ここまでの工程では全て「残留物」が発生します。それらをしっかりと洗い流す為の水洗いになります。カーシャンプーなども残留物になりかねないので水を使いますが、マイクロファイバークロスで優しく撫でながら水で流すとより残留物を綺麗に洗い流すことが出来ます。

6)拭き取り・エアブロー

拭き取りをしっかりと行います。水分が残った状態でコーティング剤を塗布してもまたウォータースポットが出来る原因になりますし、コーティング剤と塗装をピタっと密着させないとコーティングの効果も薄れます。エアブローが使えるのであればいいですが、なければしっかりと拭き取りを行いましょう。

7)脱脂

今までの液剤にも油分を含んだものもあり、またこれまでボディに施してきたワックスやコーティングをいったんリセットするための工程です。
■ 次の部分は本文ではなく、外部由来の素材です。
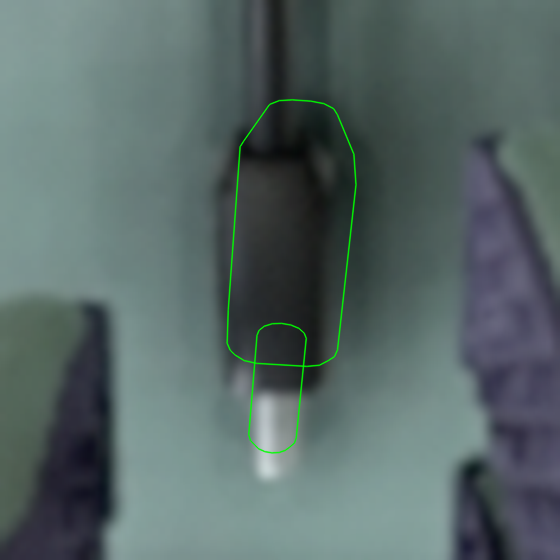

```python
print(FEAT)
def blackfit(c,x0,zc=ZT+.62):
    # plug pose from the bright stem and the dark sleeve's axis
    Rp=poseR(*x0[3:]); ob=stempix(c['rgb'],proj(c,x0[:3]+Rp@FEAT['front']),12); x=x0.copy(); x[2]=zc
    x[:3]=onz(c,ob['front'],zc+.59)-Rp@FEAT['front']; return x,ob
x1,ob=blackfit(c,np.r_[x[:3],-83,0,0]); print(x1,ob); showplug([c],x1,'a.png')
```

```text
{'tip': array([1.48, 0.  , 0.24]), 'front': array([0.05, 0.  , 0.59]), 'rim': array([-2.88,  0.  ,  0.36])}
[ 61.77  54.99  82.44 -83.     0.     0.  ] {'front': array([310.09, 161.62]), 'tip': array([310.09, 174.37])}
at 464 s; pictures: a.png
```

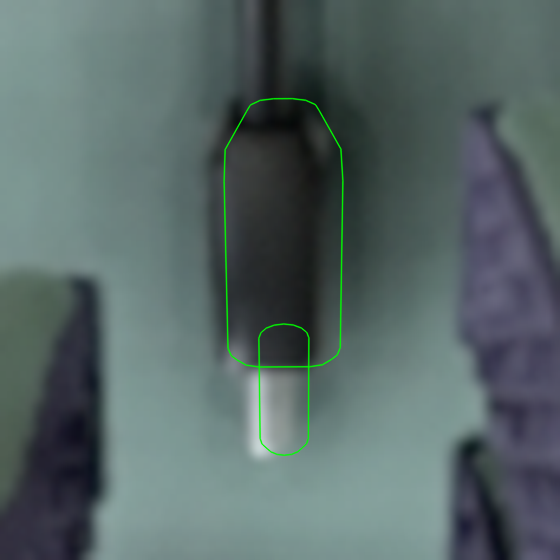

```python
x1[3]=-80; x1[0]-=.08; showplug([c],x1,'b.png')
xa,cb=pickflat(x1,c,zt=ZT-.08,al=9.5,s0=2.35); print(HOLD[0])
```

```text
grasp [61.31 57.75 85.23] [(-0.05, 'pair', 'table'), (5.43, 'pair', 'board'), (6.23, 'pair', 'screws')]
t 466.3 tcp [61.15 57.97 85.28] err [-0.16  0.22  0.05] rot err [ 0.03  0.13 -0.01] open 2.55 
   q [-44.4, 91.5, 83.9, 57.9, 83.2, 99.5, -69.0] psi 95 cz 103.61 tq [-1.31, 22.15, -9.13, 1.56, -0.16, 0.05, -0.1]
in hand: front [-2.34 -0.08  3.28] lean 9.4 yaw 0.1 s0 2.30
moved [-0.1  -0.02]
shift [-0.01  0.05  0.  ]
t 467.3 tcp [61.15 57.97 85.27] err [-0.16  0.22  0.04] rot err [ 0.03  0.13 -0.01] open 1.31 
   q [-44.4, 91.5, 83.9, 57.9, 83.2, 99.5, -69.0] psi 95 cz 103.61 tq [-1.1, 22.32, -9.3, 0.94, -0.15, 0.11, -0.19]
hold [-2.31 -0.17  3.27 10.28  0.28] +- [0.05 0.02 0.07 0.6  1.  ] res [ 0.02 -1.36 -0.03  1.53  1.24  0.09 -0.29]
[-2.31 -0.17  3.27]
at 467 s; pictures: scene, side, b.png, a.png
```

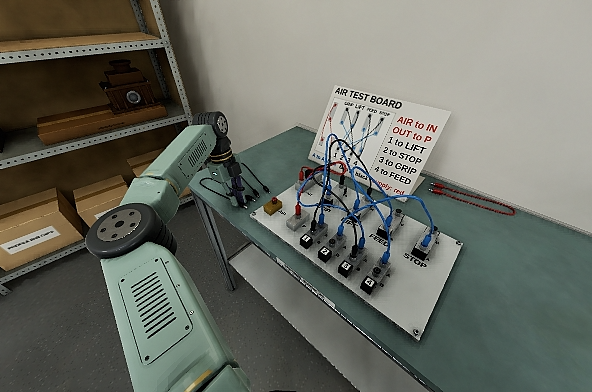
リセットすることによって、コーティングと塗装面の第三層を密着するための工程でもあります。専用脱脂材を含ませたクロスでコンパウンドと同じように小さく区切って溶剤で脱脂を行い、すぐに拭き上げます。ムラがないようによく確認しながら行いましょう。

8)マスキング(プラスチック、ゴム、ガラス部分)

コーティング剤にもよりますが、プラスチック・ゴム・ガラス部分にコーティング剤がかからないようにマスキングテープで養生します。

9)ガラスコーティング

ガラスコーティング剤は値段も種類も施工方法も様々です。主にスポンジで塗布していくタイプと液体をスプレーして拭き上げるタイプがあります。使うコーティング剤の裏面など使用方法をよく読んでから施工しましょう。
塗布する場合は「塗りムラ」、液体をスプレーする場合は「拭きもれ」がないようにやはり細かく区切って行うのがいいです。

10)乾燥と硬化

自然に乾燥させ、塗膜がしっかりと硬化するのを待ちます。コーティング剤によりますが、硬化に12時間程度かかるものもあります。この工程で一番重要なのは雨や水濡れです。乾く前に濡れてしまうとそこが塗装面との密着を妨げてしまうので、使うコーティング剤から施工時間を逆算して始めるのがよいでしょう。

【DIYでガラスコーティングを施工する方法のまとめ】
長文になりましたが、簡単にまとめると「汚れ・付着物を落とす」「均一にならす」「ムラなく塗布する」ことがDIYでガラスコーティングを施工する際のポイントになります。
最初は時間がかかるかもしれませんが、しっかりと行えば3~5年は持ちますし、新車のような美しさになりますので、日頃のお手入れも楽になります。この記事が快適なカーライフのお役に立てれば幸いです。